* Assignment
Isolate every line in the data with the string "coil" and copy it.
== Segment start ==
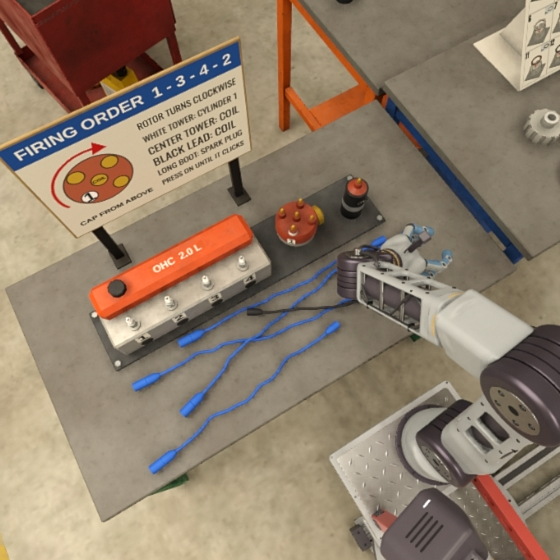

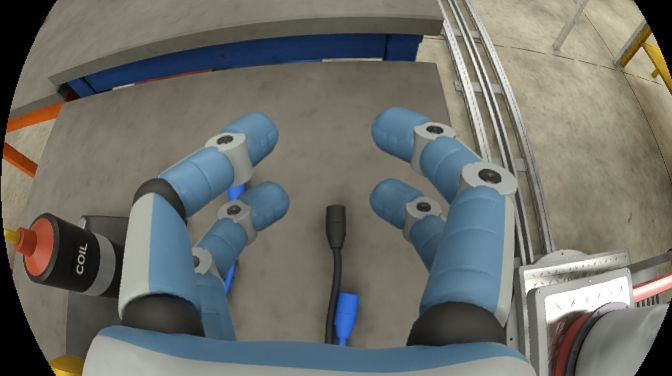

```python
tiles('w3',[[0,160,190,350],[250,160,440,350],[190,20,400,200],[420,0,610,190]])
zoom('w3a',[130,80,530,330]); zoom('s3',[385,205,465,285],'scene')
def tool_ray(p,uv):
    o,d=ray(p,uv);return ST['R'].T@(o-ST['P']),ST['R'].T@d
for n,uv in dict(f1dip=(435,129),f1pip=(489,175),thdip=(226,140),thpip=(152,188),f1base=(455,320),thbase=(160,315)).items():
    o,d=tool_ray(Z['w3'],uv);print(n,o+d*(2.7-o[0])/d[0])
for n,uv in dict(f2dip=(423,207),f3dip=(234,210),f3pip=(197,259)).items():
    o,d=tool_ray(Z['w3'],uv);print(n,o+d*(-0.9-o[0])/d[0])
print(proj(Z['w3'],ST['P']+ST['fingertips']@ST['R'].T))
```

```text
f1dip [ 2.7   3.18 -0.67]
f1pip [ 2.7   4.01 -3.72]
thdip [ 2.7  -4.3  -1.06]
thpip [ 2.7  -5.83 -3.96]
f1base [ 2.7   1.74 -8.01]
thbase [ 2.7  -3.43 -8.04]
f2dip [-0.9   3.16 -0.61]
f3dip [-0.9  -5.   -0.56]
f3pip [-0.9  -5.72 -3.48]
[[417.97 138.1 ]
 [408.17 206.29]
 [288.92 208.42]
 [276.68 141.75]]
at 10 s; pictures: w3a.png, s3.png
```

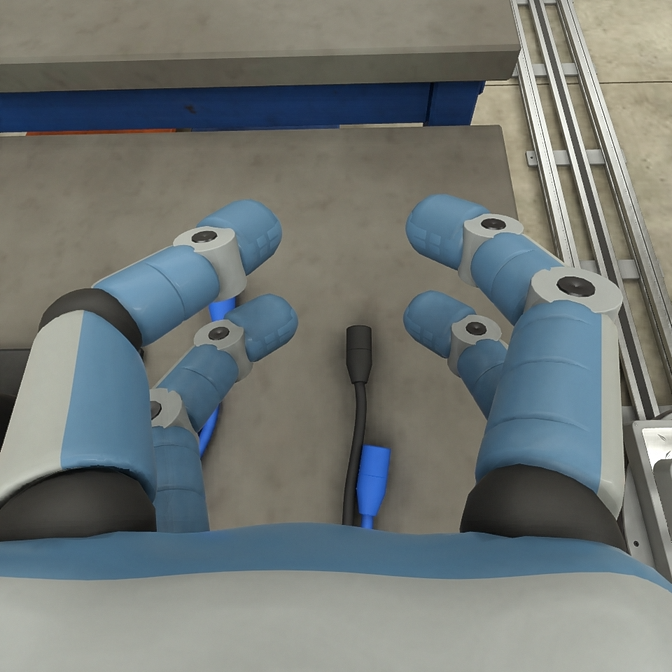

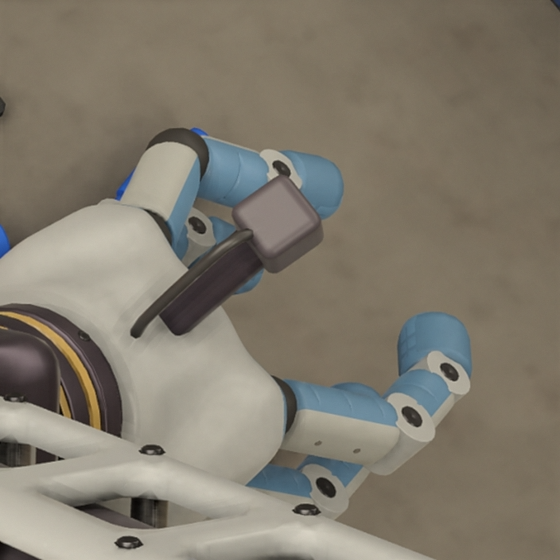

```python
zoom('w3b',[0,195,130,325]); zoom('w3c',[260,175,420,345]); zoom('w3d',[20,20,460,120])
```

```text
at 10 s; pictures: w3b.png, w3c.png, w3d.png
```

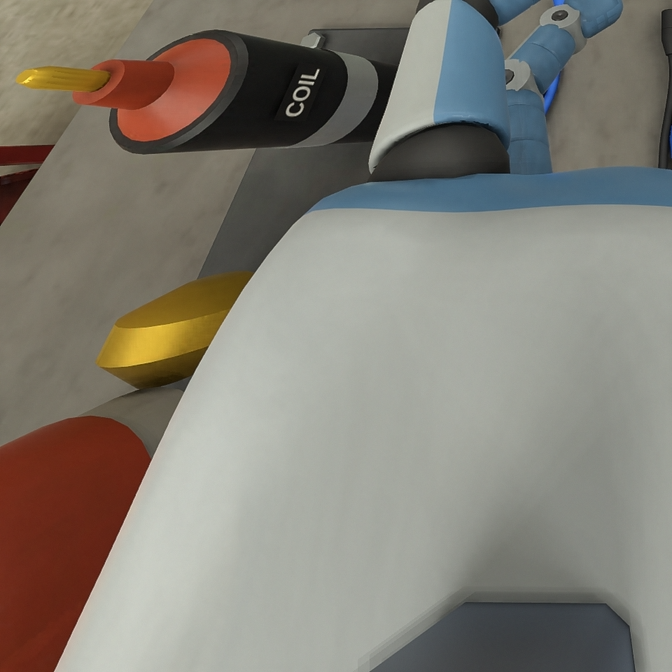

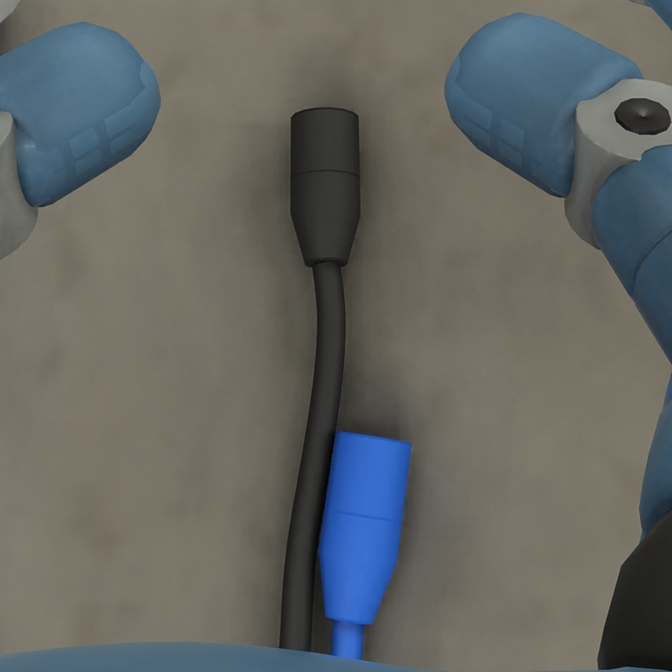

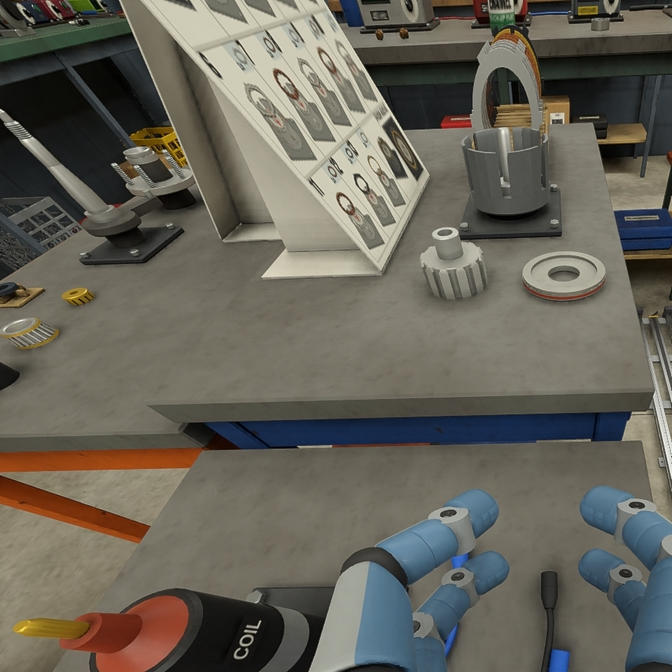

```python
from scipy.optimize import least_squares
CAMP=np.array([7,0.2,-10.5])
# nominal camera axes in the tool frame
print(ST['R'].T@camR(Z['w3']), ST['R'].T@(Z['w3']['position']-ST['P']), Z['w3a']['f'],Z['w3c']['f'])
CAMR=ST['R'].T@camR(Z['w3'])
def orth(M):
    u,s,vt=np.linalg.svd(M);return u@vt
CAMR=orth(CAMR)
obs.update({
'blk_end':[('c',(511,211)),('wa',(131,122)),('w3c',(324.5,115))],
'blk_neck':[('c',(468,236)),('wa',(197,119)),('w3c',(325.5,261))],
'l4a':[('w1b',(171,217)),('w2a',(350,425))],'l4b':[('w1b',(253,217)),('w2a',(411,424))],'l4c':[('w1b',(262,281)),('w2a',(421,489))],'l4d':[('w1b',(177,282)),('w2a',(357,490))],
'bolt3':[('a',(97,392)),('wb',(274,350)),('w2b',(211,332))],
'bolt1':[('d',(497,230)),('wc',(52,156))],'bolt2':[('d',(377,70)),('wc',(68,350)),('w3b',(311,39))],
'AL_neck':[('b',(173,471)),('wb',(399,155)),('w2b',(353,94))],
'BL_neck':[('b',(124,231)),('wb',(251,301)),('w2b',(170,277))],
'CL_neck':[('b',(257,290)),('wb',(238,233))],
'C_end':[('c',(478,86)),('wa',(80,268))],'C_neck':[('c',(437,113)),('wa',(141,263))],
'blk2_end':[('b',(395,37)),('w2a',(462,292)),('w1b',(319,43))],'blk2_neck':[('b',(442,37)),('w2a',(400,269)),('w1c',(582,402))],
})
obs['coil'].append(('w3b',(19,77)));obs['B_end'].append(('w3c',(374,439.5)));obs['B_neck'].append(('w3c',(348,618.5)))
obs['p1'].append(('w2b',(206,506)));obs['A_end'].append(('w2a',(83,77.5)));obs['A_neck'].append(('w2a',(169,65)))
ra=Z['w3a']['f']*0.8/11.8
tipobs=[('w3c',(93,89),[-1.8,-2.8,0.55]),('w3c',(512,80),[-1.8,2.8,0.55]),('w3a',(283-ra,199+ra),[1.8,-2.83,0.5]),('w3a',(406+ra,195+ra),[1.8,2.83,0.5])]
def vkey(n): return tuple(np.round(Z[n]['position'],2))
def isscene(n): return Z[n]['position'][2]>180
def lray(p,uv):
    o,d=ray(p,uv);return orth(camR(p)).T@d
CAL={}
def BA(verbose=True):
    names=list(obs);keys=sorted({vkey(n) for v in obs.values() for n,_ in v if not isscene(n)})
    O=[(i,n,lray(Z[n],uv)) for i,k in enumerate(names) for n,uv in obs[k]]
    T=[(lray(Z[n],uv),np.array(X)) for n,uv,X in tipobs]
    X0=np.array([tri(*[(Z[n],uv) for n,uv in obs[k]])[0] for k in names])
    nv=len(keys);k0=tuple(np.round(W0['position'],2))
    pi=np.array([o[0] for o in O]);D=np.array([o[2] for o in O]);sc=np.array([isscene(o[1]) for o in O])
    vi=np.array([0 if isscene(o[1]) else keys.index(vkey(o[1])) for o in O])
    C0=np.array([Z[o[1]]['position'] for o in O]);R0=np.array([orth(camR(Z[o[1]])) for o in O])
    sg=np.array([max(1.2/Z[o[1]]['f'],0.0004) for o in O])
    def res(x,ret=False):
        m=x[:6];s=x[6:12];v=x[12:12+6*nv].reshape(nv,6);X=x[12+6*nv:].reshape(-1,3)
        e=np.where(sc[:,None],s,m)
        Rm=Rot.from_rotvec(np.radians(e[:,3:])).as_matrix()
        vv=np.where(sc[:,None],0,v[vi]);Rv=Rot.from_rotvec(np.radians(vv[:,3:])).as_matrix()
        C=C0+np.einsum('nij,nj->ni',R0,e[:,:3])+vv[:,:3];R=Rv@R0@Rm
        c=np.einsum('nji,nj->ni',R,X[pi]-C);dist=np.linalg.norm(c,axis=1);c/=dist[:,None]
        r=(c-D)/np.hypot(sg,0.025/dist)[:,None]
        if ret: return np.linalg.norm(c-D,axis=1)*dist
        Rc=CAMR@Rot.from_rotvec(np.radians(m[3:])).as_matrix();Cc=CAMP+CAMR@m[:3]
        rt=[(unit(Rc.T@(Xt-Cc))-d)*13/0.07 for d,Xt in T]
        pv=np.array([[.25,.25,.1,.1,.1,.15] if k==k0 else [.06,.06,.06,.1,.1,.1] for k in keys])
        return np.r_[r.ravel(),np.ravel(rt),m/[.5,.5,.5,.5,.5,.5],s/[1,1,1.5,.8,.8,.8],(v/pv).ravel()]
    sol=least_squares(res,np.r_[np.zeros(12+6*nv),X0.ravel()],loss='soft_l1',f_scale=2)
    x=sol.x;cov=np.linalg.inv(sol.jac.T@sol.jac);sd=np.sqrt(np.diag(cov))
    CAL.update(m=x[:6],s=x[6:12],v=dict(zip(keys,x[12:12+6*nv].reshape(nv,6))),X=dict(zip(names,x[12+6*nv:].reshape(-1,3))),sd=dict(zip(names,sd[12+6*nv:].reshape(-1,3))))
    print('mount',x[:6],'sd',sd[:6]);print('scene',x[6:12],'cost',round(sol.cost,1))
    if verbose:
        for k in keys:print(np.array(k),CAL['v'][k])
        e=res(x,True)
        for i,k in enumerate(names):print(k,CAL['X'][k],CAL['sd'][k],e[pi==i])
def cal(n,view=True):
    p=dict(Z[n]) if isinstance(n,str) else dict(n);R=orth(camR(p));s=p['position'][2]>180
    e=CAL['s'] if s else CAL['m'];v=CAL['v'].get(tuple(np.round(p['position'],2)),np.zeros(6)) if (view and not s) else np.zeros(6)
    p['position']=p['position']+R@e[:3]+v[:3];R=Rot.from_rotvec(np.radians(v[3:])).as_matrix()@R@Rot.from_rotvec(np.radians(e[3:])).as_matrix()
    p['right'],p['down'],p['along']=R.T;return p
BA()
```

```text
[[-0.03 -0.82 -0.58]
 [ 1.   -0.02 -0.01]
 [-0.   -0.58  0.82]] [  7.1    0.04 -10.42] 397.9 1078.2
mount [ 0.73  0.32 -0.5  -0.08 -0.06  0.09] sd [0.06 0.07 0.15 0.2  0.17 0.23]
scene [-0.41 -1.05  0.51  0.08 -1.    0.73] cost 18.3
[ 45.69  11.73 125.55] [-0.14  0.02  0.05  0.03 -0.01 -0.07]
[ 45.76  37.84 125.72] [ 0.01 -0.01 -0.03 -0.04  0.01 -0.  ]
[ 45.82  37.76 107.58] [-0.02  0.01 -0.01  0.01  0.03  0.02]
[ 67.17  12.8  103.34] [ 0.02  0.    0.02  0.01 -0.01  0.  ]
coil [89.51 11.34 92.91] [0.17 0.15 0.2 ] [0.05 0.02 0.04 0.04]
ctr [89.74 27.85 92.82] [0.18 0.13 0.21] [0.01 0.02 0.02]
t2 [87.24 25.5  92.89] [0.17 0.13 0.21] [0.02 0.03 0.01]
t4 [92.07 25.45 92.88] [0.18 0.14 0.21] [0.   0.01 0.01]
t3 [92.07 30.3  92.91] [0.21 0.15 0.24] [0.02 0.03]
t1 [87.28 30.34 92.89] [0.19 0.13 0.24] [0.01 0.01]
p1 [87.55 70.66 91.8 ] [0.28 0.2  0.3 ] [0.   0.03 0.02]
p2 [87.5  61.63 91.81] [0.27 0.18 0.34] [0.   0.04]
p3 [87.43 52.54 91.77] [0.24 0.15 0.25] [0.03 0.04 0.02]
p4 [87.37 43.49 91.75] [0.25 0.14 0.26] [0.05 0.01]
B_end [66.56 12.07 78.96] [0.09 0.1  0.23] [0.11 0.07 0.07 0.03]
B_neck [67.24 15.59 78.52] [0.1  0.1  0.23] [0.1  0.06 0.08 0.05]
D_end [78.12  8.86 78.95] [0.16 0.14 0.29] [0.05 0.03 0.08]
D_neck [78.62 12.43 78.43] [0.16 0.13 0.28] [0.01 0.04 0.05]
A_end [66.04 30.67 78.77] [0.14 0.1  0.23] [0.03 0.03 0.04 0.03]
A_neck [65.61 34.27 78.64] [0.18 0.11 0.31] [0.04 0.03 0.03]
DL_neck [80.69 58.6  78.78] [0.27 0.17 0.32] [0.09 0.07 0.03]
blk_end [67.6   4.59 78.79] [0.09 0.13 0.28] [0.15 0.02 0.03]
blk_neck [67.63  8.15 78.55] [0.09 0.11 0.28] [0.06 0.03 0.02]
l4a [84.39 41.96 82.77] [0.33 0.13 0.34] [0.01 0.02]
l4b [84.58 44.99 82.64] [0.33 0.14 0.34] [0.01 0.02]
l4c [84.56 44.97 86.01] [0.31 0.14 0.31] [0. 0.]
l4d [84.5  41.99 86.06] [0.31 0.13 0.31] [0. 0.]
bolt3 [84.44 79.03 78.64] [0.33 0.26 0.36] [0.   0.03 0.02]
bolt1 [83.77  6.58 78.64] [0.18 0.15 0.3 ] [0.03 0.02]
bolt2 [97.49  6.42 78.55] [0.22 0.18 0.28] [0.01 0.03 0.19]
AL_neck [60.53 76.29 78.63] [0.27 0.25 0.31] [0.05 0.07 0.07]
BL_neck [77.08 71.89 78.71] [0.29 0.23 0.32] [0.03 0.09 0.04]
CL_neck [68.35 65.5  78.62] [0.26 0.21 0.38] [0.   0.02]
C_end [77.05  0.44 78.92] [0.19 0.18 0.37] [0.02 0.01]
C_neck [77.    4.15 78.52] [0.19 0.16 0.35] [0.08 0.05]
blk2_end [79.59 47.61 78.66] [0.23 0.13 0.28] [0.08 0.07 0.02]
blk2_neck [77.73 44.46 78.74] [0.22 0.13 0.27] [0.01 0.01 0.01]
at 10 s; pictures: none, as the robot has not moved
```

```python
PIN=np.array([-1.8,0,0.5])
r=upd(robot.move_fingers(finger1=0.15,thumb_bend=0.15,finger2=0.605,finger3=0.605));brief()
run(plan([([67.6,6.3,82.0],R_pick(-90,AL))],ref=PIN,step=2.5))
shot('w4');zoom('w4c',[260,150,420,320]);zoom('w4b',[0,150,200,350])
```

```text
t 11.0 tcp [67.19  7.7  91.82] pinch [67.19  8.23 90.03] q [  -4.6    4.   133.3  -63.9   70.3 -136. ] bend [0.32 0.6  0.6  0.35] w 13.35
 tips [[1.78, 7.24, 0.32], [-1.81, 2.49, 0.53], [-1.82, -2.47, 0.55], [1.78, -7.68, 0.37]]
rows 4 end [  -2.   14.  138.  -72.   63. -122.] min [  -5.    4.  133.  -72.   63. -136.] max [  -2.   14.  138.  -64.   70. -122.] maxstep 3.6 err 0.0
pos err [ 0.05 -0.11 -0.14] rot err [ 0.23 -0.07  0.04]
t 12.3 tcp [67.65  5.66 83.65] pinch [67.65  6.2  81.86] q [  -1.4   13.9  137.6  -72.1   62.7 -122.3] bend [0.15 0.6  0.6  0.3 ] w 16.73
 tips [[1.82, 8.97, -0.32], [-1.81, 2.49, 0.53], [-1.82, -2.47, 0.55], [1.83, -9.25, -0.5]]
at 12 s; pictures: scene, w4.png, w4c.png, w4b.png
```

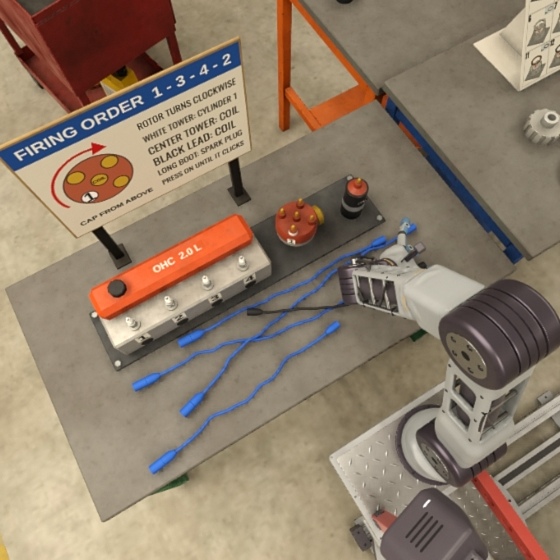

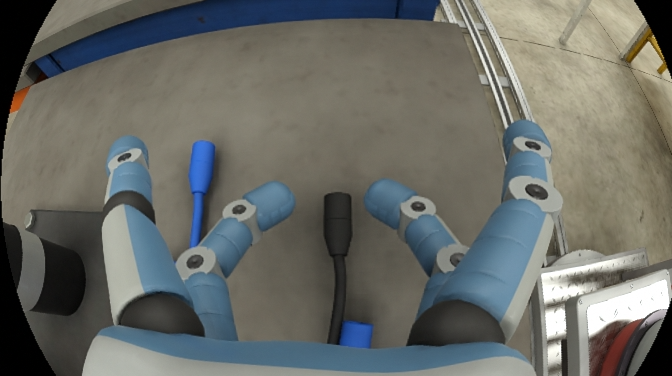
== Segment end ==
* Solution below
obs['coil'].append(('w3b',(19,77)));obs['B_end'].append(('w3c',(374,439.5)));obs['B_neck'].append(('w3c',(348,618.5)))
coil [89.51 11.34 92.91] [0.17 0.15 0.2 ] [0.05 0.02 0.04 0.04]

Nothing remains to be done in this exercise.